British Airways Breach Flies Under U.S. Radar
Potentially breached info: names, email addresses and credit card information.
The globalization of stolen data continues. On Sept. 6, 2018 British Airways announced it had suffered a breach resulting in the theft of personal and payment information of perhaps 380,000 customers.
In news that may have gone virtually unnoticed in the U.S., BA said personal and financial details, but not passport information, of customers making or changing bookings was compromised and apologized for what it says was a sophisticated breach of the firm’s security systems.
“We are 100% committed to compensate them, period,” Alex Cruz, British Airways CEO, told the BBC’s Today program. “We are committed to working with any customer who may have been financially affected by this attack, and we will compensate them for any financial hardship that they may have suffered.”
BA said the breach took place between Aug. 21 and Sept. 5. Potentially affected: names, email addresses, credit card information (number, expiration date and the three-digit card verification codes). BA insists it did not store the CVV numbers, which is prohibited under international standards set out by the PCI Security Standards Council. Security researchers speculated the card details were intercepted, rather than collected from a BA database.
It isn’t obvious how hackers gained access to BA’s website and app, but at least one cybersecurity expert had some suggestions.
A RiskIQ researcher, Yonathan Klijnsma, claimed to have discovered evidence of a skimming script designed to steal financial data from online payment forms. “The same type of attack happened recently when Ticketmaster UK reported a breach, after which RiskIQ found the entire trail of the incident,” Klijnsma noted. The San Francisco-based firm said the code found on the BA site was extremely similar, but appeared modified to fit the airline’s web design.
“This attack is a simple but highly targeted approach compared to what we’ve seen in the past with the Magecart skimmer which grabbed forms indiscriminately. This particular skimmer is very much attuned to how British Airway’s payment page is set up, which tells us that the attackers carefully considered how to target this site instead of blindly injecting the regular Magecart skimmer,” Klijnsma wrote. He added, the infrastructure used purposely targeted scripts that would blend in with normal payment processing to avoid detection
“As this is a criminal investigation, we are unable to comment on speculation,” said BA in a statement.

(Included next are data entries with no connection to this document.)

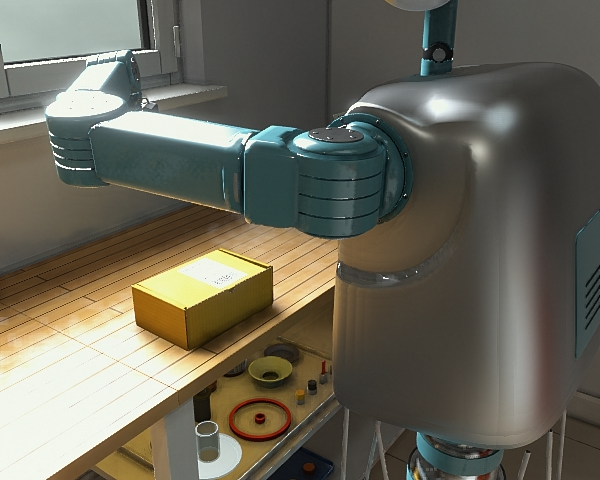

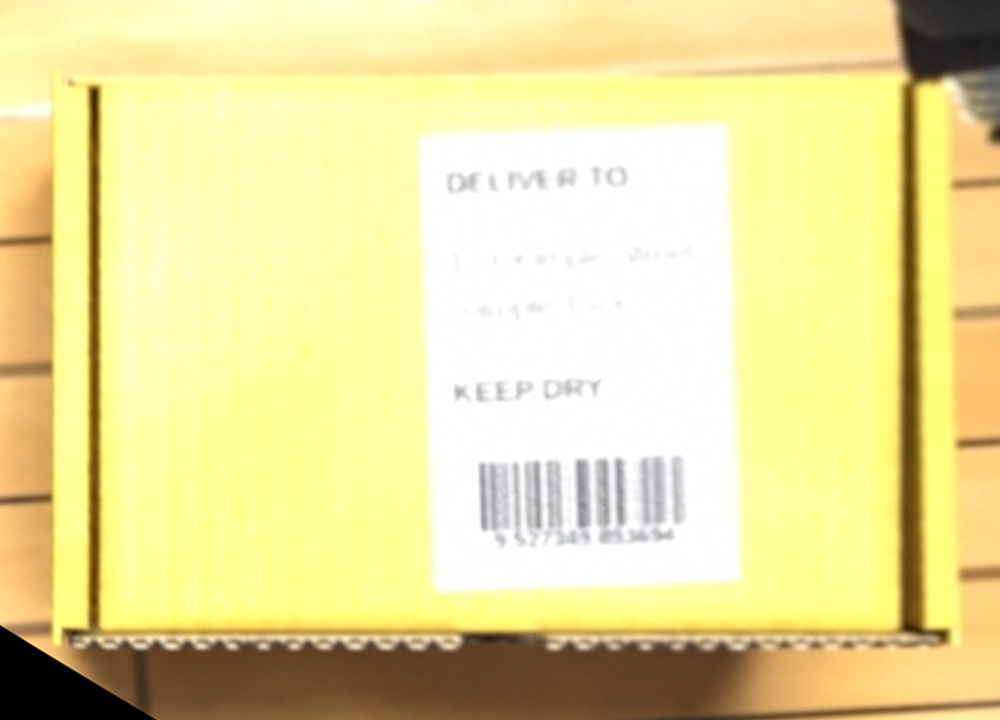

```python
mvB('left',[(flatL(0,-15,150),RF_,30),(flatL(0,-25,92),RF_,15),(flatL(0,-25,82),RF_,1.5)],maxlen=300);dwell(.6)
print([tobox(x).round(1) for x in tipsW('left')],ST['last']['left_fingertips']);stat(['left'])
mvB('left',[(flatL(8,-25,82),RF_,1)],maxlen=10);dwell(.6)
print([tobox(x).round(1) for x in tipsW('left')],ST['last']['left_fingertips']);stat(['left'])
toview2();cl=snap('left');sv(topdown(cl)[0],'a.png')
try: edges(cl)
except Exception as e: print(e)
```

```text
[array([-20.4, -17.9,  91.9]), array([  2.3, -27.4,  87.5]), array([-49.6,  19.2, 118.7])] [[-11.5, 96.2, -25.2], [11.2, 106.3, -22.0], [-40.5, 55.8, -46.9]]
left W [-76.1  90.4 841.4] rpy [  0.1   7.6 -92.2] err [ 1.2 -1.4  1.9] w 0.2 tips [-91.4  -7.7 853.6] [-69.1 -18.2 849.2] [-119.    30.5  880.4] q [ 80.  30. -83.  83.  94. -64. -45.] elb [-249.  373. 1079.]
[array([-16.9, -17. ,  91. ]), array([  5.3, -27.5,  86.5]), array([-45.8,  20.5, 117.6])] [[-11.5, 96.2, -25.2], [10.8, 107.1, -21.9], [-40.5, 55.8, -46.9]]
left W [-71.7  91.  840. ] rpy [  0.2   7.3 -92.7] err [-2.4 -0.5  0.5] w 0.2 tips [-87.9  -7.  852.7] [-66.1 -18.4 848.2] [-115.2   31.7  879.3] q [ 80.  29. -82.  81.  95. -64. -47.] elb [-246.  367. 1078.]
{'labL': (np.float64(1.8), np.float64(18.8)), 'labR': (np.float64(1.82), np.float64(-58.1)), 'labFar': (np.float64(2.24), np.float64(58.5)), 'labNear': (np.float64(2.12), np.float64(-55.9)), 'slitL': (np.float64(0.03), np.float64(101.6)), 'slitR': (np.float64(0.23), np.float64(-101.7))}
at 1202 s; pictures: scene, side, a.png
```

Under GDPR, fines can be up to 4% of annual global revenue. BA’s total revenue in 2017 was about $16 billion, so that could be a potential maximum of $635 million.

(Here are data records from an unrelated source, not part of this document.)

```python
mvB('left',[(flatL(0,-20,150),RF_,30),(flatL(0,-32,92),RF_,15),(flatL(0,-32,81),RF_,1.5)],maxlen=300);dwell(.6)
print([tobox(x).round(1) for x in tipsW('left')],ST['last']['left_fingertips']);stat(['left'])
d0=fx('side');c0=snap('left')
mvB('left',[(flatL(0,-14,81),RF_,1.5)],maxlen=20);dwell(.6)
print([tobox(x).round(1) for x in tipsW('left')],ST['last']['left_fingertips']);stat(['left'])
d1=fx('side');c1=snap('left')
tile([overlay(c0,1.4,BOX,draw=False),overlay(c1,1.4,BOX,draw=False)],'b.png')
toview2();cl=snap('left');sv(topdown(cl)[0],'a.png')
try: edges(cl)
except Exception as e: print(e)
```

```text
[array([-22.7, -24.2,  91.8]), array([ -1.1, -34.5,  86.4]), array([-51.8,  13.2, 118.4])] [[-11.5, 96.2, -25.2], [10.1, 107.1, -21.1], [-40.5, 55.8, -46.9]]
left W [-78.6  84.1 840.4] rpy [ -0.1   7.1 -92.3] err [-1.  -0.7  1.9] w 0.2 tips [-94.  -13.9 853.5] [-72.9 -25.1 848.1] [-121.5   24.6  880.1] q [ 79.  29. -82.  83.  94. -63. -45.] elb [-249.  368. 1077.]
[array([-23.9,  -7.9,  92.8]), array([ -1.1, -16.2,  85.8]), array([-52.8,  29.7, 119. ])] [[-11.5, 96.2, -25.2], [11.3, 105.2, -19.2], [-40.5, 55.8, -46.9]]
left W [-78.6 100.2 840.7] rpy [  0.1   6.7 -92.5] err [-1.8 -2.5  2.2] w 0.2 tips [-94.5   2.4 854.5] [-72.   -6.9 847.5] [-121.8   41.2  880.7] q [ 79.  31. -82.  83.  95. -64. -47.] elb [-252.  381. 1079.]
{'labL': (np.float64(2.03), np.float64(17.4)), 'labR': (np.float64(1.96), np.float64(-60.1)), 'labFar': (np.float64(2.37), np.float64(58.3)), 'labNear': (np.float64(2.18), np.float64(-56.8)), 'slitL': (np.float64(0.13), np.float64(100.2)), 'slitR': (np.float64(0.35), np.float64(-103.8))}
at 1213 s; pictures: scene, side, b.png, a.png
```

Paul Bischoff, privacy advocate at the U.K.-based Comparitech.com, said, “With British Airway’s disclosure of hackers carrying out a malicious attack on its website and mobile app and Air Canada suffering a similar fate just last week, there’s nothing like a fresh wave of data breaches to drive home the importance of the security of customer data.”
Bischoff noted it is somewhat encouraging the admission the BA attack did not compromise travel or passport details, but still noted the effect on BA’s share prices, which have dropped 4% since the disclosure.
Pravin Kothari, CEO of the San Jose, Calif.-based CipherCloud, added, “Since the U.S. has enacted breach notification laws, businesses and consumers have been made acutely aware of the risks and brand damage that result from a cyberattack, but very little has been reported from Europe. Now, thanks to GDPR, more European breaches will be made public. It’s taken this kind of regulation to force awareness about the critical need to invest in security to protect your data.”
Timothy Bedard, director of product marketing, TID Solutions, Chicago-based OneSpan, held, “As the British Airways breach details become publicly known, this is yet another reminder of reality we live in today. It is not a question of ‘if we get breached’, it is a question of ‘when we will be breached.’ But, while British Airways manages the negative publicly and potential GDPR fines, the real victims in this scenario are the British Airways customers.”
Bedard warned once fraudsters have personal information, they will be able to access financial accounts, open new accounts in stolen ID’s name, make fraudulent purchases, or sell their personal information to other fraudsters on the dark web.